Control is an issue that extends beyond the user's ability to alter content to the ecosystem owner's ability to censor.
Writing for Slate, Will Oremus acknowledges that Mims has a point about lack of openness in the native app ecosystem. "Mims and Dixon are right that this poses challenges for openness and innovation, especially when a company like Apple wields so much control over its app ecosystem."
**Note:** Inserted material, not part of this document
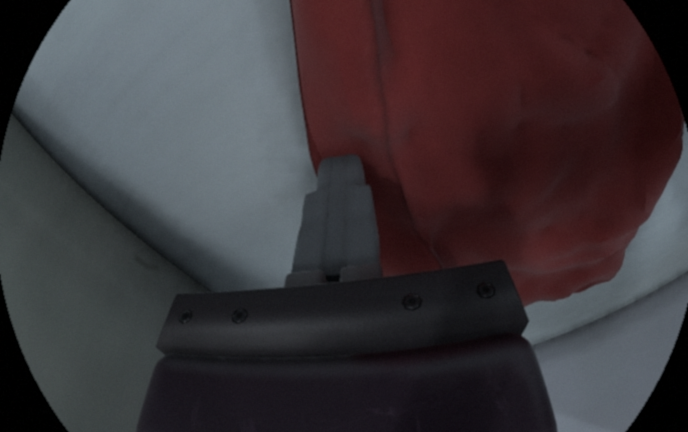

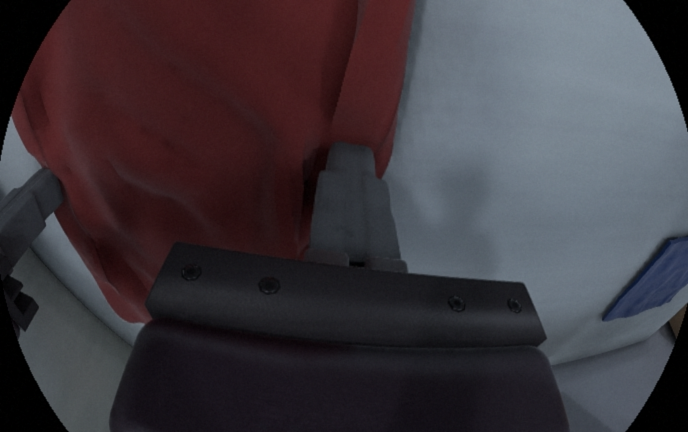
Apple's control of content in iOS apps is too much. If Apple wishes to continue to censor apps based on content, it should license third-party iOS stores or at least adopt Google Play's less fussy content policy. There's no reason native apps should be treated any differently from books or films when it comes to lawful content. There's no reason Apple should be able to reject an app with lawful content. With web apps, this isn't an issue; no permission is required to publish a web app.
The issue isn't so much that the web is dying; it's that too many people prefer autocratic convenience over the web's messy democracy.
Last month, Tim Bray, formerly an Android evangelist with Google, framed the "web is dying" argument a bit differently. As reported by CNET, Bray's concern isn't so much about the web dying as about the growing gap between native app development tools and web app development tools.
Speaking at the a Goto Conference for software developers in Aarhus, Denmark, Bray urged audience members not to forget that the web is the only major computing platform that isn't backed by a specific vendor.
"I want an Internet where people, like people in this room, can write beautiful software and post beautiful software and have people use beautiful software without having to ask anybody's permission," Bray said.
To make that happen, those developing web technologies need to raise the level of their game. The companies committed to native development have taken control and they're not inclined to give it back.